Herstel van een gebroken (gebroken) duim kan niet-chirurgisch of chirurgisch worden uitgevoerd. Welke methode wordt gekozen, hangt af van een aantal factoren, waaronder de plaats van de breuk en hoeveel verschuiving (verplaatsing) van het bot is opgetreden. De duim bestaat uit twee botten: het distale vingerkootje en het proximale vingerkootje. Het distale vingerkootje loopt van de duimpunt tot de knokkel; het proximale vingerkootje loopt van de knokkel tot de duimbasis. Typische oorzaken van een gebroken duim zijn vallen op een uitgestrekte hand en sporten waarbij de duimmuisspieren worden verdraaid of aangespannen.
Tekenen van een gebroken duim
Tekenen dat een duim gebroken kan zijn, zijn onder meer de volgende:
- Erge pijn op de plaats van de breuk
- Zwellen op/rond de plaats van de breuk
- Extreme gevoeligheid op de plaats van de breuk
- Onvermogen, of beperkt vermogen, om de duim te bewegen
- Duim ziet er misvormd uit
- Duim voelt gevoelloos en/of koud aan
Mensen met een calciumtekort of een botziekte hebben een grotere kans op duimbreuken.

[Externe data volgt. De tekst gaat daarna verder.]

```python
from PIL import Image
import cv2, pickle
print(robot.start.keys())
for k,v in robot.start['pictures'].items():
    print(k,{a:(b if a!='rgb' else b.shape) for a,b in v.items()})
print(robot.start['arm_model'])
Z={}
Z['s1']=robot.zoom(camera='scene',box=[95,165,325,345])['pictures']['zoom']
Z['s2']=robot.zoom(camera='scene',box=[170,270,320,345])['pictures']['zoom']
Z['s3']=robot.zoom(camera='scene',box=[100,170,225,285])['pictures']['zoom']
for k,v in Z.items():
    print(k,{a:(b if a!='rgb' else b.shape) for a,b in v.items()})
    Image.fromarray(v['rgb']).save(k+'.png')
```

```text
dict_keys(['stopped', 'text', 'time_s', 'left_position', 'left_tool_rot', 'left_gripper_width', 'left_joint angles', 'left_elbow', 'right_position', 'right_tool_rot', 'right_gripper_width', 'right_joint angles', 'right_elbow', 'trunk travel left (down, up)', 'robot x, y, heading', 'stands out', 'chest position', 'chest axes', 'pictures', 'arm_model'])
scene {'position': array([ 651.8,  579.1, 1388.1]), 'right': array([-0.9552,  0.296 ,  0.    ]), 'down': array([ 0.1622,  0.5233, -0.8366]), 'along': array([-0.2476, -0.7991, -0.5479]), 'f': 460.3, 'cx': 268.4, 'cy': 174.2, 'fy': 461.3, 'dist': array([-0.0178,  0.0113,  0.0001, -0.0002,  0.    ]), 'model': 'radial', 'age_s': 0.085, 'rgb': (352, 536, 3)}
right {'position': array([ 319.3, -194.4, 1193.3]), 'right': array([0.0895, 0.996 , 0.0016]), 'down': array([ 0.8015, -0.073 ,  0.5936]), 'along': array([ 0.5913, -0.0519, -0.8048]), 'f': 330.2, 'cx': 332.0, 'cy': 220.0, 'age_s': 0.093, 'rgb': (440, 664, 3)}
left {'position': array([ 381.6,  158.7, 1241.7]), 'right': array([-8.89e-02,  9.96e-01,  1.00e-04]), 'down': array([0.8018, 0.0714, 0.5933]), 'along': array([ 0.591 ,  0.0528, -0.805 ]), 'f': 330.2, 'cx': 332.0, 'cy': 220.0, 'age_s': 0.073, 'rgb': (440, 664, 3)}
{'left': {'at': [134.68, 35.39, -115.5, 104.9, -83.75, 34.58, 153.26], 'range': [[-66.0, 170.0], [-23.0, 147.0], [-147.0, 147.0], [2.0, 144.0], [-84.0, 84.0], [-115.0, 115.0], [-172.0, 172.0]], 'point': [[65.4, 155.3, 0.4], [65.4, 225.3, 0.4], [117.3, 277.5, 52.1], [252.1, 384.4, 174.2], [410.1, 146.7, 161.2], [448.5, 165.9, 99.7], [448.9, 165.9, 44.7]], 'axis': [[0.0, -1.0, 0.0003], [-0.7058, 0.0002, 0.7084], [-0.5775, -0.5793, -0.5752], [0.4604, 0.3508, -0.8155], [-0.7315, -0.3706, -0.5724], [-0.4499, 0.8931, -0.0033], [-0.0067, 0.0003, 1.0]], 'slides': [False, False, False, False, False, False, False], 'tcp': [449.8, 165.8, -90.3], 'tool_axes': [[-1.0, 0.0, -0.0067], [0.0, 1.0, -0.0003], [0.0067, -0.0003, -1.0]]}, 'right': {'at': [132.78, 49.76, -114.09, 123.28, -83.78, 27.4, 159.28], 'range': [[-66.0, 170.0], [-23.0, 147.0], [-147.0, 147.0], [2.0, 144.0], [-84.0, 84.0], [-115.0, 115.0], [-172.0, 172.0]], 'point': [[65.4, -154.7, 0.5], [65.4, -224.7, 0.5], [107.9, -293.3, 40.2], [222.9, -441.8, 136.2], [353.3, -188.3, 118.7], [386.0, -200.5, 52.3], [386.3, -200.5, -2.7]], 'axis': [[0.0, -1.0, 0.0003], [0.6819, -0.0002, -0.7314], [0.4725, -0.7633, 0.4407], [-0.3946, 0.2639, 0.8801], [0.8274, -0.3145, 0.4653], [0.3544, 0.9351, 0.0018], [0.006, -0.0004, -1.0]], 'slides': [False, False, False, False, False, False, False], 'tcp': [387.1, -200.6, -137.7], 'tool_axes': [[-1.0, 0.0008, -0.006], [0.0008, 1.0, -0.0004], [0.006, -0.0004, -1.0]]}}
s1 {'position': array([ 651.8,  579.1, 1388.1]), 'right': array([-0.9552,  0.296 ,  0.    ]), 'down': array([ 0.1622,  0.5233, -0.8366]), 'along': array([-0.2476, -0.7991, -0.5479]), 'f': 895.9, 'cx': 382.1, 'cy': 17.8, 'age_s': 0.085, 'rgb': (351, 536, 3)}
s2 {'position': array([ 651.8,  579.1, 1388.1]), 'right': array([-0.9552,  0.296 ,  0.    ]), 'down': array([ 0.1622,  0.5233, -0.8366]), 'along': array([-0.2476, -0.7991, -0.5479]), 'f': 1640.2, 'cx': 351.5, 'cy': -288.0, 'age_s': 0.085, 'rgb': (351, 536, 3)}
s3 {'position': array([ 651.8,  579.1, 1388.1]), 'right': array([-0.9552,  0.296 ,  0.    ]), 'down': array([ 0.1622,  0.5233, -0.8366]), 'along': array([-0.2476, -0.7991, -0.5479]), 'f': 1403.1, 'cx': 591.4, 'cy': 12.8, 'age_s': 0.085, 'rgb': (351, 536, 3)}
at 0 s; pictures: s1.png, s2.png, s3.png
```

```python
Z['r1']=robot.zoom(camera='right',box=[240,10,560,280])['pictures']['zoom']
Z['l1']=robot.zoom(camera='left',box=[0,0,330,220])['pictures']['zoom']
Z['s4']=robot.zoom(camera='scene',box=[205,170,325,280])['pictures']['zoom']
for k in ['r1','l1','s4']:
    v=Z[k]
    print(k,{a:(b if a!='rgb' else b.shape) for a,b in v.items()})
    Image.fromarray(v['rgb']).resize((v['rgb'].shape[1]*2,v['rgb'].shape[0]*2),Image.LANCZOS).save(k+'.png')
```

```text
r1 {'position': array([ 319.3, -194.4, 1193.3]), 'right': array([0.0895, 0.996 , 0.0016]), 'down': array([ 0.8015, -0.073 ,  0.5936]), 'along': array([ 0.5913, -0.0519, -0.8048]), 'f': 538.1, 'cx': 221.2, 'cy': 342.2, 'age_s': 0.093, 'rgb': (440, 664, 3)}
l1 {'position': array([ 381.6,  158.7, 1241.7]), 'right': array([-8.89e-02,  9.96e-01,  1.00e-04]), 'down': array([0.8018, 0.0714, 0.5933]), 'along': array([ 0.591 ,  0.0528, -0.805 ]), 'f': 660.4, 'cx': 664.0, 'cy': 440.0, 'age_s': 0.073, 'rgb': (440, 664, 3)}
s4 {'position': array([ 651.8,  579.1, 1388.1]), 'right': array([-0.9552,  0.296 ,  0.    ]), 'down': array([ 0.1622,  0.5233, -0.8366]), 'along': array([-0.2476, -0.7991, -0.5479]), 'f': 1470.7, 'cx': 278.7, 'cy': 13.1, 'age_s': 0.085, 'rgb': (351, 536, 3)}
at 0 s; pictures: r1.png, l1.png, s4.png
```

Behandeling van een gebroken duim
Een gebroken duim kan niet-chirurgisch of operatief worden hersteld.
Nonchirurgische reparatie van een gebroken duim
Het is mogelijk dat een spica-gips, dat de pols, handpalm en duim immobiliseert, kan worden gebruikt om een duimfractuur te behandelen. Gips is geschikt als de botstukken niet noemenswaardig zijn verschoven of weer op hun plaats kunnen worden gemanipuleerd, of als de breuk in de schacht (het midden) van het bot zit. Het gips blijft meestal 4 tot 6 weken zitten en in die tijd worden regelmatig röntgenfoto’s gemaakt om te controleren of het bot niet van zijn plaats is geschoven.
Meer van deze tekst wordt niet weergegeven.